On 09/26/2013 06:41 PM, Peter Dimov wrote:
One general note about these changes. This:
#if defined( _MSC_VER ) && _MSC_VER >= 1310
doesn't mean "compiler is MS VC++ 7.1". It means "compiler claims to support MSVC 7.1's features."
From the point of view of the source code, those are the same.
Does that make sense? The source code uses features which MSVC 7.1 has, and assumes not to need to use ifdefs guarding such code. That is also true for new source code. People writing new source code are not going to check if it worked with all compilers pretending to be MSVC 7.1 (but not actually MSVC 7.1) and wrap it in an ifdef. We bumped the compiler requirement so that they don't have to do that. If another compiler reports that it has the features of MSVC 7.1, then that is truth, and the source code should not assume it is false.
Many Windows compilers define _MSC_VER for compatibility.
I'm not positive that the removal of the _MSC_VER >= part would break something nowadays, but if it does, this would be why. I'd have left these alone; it's not clear what purpose removing the check is intended to serve, apart from breaking code.
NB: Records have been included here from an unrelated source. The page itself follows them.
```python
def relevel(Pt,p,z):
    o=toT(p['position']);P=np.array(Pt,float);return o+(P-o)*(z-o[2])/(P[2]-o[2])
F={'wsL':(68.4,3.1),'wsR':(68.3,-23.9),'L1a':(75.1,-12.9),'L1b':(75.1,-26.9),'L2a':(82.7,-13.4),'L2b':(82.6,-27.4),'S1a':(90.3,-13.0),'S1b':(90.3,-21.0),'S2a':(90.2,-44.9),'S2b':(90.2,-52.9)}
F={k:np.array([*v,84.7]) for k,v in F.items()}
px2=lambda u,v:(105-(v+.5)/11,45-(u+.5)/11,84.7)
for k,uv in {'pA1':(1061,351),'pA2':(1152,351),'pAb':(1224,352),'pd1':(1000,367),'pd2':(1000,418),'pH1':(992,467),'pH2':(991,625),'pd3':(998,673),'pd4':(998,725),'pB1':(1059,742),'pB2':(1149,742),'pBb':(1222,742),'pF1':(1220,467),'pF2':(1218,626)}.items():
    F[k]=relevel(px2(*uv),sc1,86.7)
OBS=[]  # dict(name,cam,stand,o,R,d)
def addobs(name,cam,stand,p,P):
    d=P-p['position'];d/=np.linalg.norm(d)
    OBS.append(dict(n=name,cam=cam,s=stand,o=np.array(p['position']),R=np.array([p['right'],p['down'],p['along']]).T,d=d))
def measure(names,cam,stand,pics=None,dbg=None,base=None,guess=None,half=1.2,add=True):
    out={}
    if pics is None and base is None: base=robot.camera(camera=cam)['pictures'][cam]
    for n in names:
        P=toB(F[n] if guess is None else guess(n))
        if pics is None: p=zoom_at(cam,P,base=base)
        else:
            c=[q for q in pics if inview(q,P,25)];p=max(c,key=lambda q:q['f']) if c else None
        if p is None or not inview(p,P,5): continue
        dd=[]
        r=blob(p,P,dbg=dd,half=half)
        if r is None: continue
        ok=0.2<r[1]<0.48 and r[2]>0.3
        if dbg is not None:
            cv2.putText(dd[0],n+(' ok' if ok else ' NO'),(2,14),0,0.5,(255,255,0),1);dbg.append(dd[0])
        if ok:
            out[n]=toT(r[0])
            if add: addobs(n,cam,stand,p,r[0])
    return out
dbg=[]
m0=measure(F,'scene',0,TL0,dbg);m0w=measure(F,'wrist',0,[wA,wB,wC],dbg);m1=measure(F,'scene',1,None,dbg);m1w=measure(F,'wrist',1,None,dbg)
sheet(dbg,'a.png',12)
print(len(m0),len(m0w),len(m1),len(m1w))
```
* Removal of near-duplicate code * Removal of obsolete workarounds (pulling in dependencies), * Removal of noise in git grep output (so you can see if a feature/define is actually used, or if it is only used inside an obsolete ifdef. git grep does not know about ifdefs) * Making the code look more like normal c++ (eg revisions 85957 and 85958), which makes reading/contributing easier. * Making it easier to move code around for modularization. ie, the purpose is the same purpose as justified the compiler requirement bump.
Actual MSVC-specific code is guarded by BOOST_MSVC and not _MSC_VER.
Only if written correctly, which is not always the case. See revision 85932, which specifically references MSVC warnings. This is moot anyway because of the above. Thanks, Steve.